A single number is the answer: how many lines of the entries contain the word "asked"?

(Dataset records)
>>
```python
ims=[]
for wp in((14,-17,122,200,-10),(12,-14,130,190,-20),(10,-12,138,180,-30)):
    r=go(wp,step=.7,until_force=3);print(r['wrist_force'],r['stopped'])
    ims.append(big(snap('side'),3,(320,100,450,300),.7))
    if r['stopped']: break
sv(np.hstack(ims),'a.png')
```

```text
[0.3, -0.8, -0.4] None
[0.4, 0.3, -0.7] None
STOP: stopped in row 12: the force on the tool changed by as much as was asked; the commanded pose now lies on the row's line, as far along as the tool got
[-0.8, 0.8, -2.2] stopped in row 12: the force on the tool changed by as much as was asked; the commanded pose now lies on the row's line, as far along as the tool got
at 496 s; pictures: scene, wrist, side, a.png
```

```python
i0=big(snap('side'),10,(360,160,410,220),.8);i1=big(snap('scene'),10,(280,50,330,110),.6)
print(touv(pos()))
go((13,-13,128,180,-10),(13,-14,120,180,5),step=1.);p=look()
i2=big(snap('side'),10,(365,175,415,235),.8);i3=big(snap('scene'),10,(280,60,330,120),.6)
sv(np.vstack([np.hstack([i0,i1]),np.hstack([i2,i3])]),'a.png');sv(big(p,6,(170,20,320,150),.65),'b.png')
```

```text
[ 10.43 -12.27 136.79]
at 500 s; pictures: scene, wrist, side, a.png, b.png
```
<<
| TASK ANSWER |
2